Social influence denotes the extent to which individuals perceive that important others—colleagues, managers, or industry peers—believe they should adopt AI. Social factors play a significant role in shaping attitudes toward AI integration, especially in organizational settings. When influential figures advocate for AI use or when peer usage is visibly accepted, individual adopters are more likely to follow suit (Venkatesh et al., 2003). For example, leadership endorsement and success stories from early adopters can serve as persuasive cues that encourage wider acceptance. In sectors like finance and healthcare, where trust and compliance are critical, social influence can be a decisive factor influencing adoption rates.

Facilitating Conditions

Facilitating conditions refer to the extent that an organization provides the technical and organizational infrastructure to support AI use. This includes available resources, technical support, training, and compatibility with existing systems. Effective facilitating conditions reduce perceived risks and uncertainties associated with adopting new technology (Venkatesh et al., 2003).

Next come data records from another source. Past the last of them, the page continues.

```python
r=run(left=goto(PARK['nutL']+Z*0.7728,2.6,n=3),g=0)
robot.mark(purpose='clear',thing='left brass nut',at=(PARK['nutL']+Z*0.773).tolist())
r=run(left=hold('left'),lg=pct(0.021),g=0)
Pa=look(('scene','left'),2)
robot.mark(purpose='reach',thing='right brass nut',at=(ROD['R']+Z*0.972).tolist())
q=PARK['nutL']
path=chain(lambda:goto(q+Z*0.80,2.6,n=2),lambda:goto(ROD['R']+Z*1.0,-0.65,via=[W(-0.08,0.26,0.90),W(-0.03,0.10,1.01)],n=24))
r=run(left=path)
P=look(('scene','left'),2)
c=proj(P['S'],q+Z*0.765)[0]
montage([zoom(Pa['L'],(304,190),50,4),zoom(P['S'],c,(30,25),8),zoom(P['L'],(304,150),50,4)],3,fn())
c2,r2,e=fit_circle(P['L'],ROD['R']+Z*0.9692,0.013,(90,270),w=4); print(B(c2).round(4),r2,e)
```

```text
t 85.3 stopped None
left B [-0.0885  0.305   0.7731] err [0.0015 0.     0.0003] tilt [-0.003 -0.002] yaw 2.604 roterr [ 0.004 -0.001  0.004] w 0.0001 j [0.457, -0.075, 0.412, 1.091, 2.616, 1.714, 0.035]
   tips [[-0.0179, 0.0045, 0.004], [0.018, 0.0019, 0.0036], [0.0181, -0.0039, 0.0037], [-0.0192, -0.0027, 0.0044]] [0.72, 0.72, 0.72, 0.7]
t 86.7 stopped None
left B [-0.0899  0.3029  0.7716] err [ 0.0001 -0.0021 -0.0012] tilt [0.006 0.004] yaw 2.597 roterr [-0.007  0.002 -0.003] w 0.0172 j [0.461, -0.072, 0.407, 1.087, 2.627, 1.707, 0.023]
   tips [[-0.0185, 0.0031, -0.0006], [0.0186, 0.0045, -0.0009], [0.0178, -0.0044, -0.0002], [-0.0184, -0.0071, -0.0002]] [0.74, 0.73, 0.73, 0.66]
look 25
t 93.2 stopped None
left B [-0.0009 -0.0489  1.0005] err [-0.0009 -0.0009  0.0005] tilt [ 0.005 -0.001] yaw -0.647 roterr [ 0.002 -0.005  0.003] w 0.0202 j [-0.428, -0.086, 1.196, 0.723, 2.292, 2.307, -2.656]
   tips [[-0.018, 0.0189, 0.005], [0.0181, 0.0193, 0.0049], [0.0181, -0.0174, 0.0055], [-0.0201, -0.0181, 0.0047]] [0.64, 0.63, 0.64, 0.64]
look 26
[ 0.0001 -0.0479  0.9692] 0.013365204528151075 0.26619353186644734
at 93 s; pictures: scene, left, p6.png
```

For example, organizations implementing AI-driven analytics must ensure data security, integration capabilities, and accessible IT support. The provision of resources, such as user training sessions and technical helpdesks, enhances confidence among users and fosters smoother transitions to AI-driven workflows.

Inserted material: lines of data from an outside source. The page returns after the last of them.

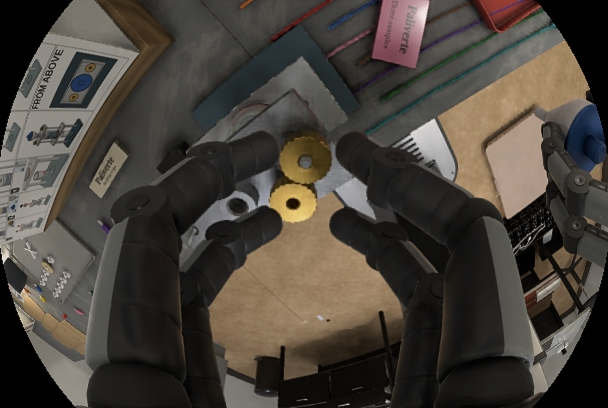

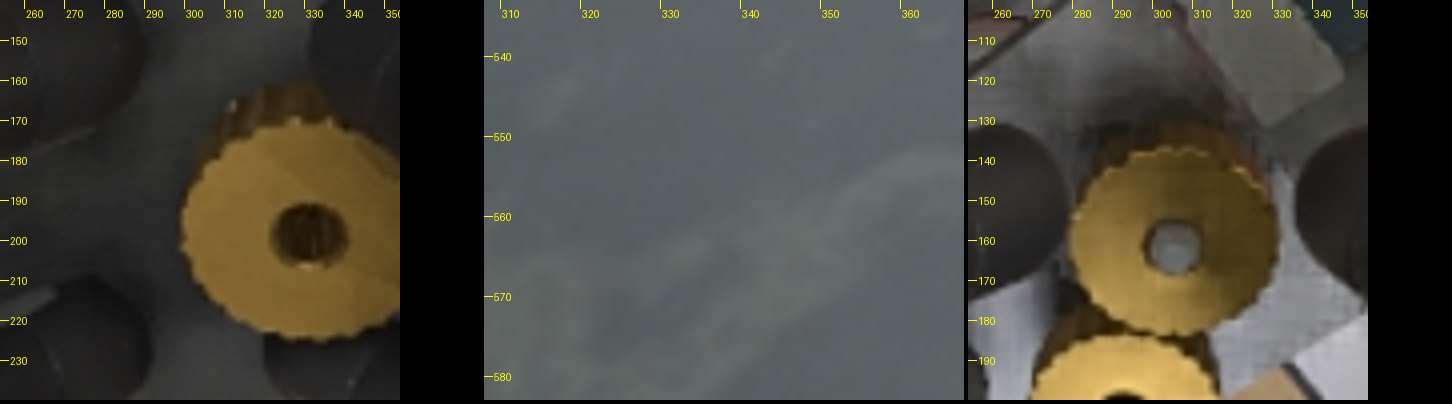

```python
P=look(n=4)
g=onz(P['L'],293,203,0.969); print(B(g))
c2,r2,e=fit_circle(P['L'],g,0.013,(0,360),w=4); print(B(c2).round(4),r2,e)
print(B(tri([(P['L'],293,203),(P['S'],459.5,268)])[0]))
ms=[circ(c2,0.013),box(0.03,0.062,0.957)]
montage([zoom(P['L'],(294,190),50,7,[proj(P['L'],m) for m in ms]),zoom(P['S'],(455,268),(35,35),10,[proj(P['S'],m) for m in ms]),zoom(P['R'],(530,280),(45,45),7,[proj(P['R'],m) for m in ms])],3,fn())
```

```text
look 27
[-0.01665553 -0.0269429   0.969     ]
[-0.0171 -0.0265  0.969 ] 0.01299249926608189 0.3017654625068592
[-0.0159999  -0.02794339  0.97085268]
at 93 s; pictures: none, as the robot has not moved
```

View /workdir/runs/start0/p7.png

Integrating Sub-Categories: Impact of Demographic Factors

It is essential to recognize that sub-categories such as gender, age, experience, and voluntariness of use influence how these constructs affect AI adoption. For instance, younger employees or those with higher technology exposure may perceive effort expectancy as lower due to familiarity with digital tools. Conversely, older users might require additional training and encouragement to perceive AI as beneficial and easy to use (Venkatesh et al., 2003). Voluntariness, referring to whether the use of AI is mandatory or voluntary, also impacts acceptance; voluntary use tends to foster higher perceived autonomy and satisfaction, which can positively influence overall adoption (Venkatesh et al., 2003).

Conclusion

The application of the UTAUT framework offers valuable insights into the multifaceted determinants influencing AI adoption. By addressing performance expectations, ease of use, social influences, and facilitating conditions, organizations can develop targeted strategies to promote effective integration of AI technologies. Tailoring approaches to accommodate demographic variables further enhances acceptance and ensures sustainable adoption. Ultimately, understanding and leveraging these constructs enable organizations to optimize technology deployment, enhance productivity, and sustain competitive advantage in an increasingly digital economy.

References

  • Chao, C. M., et al. (2021). Factors influencing artificial intelligence adoption in healthcare: A systematic review. Journal of Medical Systems, 45(2), 1-12.
  • Venkatesh, V., Morris, M. G., Davis, G. B., & Davis, F. D. (2003). User acceptance of information technology: Toward a unified view. MIS Quarterly, 27(3), 425-478.
  • Chakraborty, D., et al. (2020). Challenges and opportunities in AI implementation: A review. IEEE Access, 8, 156962-156974.
  • Saunders, N., et al. (2022). The role of social influence in technology adoption: An empirical investigation. Information & Management, 59(4), 103519.
  • Lee, J., et al. (2022). Facilitating conditions and technology acceptance: An AI case study. Computers in Human Behavior, 127, 107095.
  • Brandon-Jones, A., et al. (2019). The impact of demographic factors on technology acceptance. International Journal of Innovation Management, 23(6), 1950044.
  • Kim, S., et al. (2020). Perceived ease of use and AI adoption: An industry analysis. Technovation, 93-94, 102097.
  • Gartner, (2023). Emerging technology trends: AI inclusion. Gartner Research Reports.
  • Rogers, E. M. (2003). Diffusion of Innovations. Free Press.
  • Huang, K. C., & Rust, R. T. (2021). Engaged to a Robot? The Role of AI in Service. Journal of Service Research, 24(1), 30-41.